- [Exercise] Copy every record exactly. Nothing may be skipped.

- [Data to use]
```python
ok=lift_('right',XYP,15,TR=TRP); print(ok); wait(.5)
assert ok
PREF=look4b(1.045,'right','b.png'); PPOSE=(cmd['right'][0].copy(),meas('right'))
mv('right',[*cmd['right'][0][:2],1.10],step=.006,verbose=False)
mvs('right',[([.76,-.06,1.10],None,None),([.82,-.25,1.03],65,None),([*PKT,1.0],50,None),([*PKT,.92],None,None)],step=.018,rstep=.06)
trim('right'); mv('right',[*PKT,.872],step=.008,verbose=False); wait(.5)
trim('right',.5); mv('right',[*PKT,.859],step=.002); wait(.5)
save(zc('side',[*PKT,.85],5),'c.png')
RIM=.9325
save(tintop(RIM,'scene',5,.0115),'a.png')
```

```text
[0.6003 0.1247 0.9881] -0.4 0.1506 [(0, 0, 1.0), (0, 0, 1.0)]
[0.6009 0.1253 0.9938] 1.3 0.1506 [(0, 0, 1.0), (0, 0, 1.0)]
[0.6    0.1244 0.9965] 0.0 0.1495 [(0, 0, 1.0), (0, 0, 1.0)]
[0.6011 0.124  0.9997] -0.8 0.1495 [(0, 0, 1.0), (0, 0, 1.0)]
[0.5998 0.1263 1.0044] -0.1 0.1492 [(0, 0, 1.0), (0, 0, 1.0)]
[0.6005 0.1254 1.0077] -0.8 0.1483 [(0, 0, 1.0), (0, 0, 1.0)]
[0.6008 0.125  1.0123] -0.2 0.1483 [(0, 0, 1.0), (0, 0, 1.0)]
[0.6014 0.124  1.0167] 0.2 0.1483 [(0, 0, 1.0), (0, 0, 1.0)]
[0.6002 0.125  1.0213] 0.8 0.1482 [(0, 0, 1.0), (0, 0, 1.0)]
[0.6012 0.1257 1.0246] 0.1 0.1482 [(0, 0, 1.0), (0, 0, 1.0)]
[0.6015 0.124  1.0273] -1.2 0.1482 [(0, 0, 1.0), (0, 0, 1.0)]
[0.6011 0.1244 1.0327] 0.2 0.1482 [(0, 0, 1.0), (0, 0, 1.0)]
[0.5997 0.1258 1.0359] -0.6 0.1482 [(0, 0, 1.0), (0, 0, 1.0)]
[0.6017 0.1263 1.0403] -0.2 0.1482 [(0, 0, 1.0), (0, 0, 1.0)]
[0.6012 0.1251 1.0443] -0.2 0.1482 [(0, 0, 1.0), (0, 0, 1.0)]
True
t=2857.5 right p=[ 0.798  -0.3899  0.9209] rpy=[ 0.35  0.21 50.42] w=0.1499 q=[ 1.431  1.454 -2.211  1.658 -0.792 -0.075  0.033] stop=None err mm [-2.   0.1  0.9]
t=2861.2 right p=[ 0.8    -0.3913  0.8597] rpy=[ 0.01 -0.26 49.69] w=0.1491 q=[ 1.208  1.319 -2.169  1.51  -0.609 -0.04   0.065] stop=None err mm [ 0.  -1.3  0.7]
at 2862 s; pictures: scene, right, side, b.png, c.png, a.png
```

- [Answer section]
```python
ok=lift_('right',XYP,15,TR=TRP); print(ok); wait(.5)
assert ok
PREF=look4b(1.045,'right','b.png'); PPOSE=(cmd['right'][0].copy(),meas('right'))
mv('right',[*cmd['right'][0][:2],1.10],step=.006,verbose=False)
mvs('right',[([.76,-.06,1.10],None,None),([.82,-.25,1.03],65,None),([*PKT,1.0],50,None),([*PKT,.92],None,None)],step=.018,rstep=.06)
trim('right'); mv('right',[*PKT,.872],step=.008,verbose=False); wait(.5)
trim('right',.5); mv('right',[*PKT,.859],step=.002); wait(.5)
save(zc('side',[*PKT,.85],5),'c.png')
RIM=.9325
save(tintop(RIM,'scene',5,.0115),'a.png')
```

```text
[0.6003 0.1247 0.9881] -0.4 0.1506 [(0, 0, 1.0), (0, 0, 1.0)]
[0.6009 0.1253 0.9938] 1.3 0.1506 [(0, 0, 1.0), (0, 0, 1.0)]
[0.6    0.1244 0.9965] 0.0 0.1495 [(0, 0, 1.0), (0, 0, 1.0)]
[0.6011 0.124  0.9997] -0.8 0.1495 [(0, 0, 1.0), (0, 0, 1.0)]
[0.5998 0.1263 1.0044] -0.1 0.1492 [(0, 0, 1.0), (0, 0, 1.0)]
[0.6005 0.1254 1.0077] -0.8 0.1483 [(0, 0, 1.0), (0, 0, 1.0)]
[0.6008 0.125  1.0123] -0.2 0.1483 [(0, 0, 1.0), (0, 0, 1.0)]
[0.6014 0.124  1.0167] 0.2 0.1483 [(0, 0, 1.0), (0, 0, 1.0)]
[0.6002 0.125  1.0213] 0.8 0.1482 [(0, 0, 1.0), (0, 0, 1.0)]
[0.6012 0.1257 1.0246] 0.1 0.1482 [(0, 0, 1.0), (0, 0, 1.0)]
[0.6015 0.124  1.0273] -1.2 0.1482 [(0, 0, 1.0), (0, 0, 1.0)]
[0.6011 0.1244 1.0327] 0.2 0.1482 [(0, 0, 1.0), (0, 0, 1.0)]
[0.5997 0.1258 1.0359] -0.6 0.1482 [(0, 0, 1.0), (0, 0, 1.0)]
[0.6017 0.1263 1.0403] -0.2 0.1482 [(0, 0, 1.0), (0, 0, 1.0)]
[0.6012 0.1251 1.0443] -0.2 0.1482 [(0, 0, 1.0), (0, 0, 1.0)]
True
t=2857.5 right p=[ 0.798  -0.3899  0.9209] rpy=[ 0.35  0.21 50.42] w=0.1499 q=[ 1.431  1.454 -2.211  1.658 -0.792 -0.075  0.033] stop=None err mm [-2.   0.1  0.9]
t=2861.2 right p=[ 0.8    -0.3913  0.8597] rpy=[ 0.01 -0.26 49.69] w=0.1491 q=[ 1.208  1.319 -2.169  1.51  -0.609 -0.04   0.065] stop=None err mm [ 0.  -1.3  0.7]
at 2862 s; pictures: scene, right, side, b.png, c.png, a.png
```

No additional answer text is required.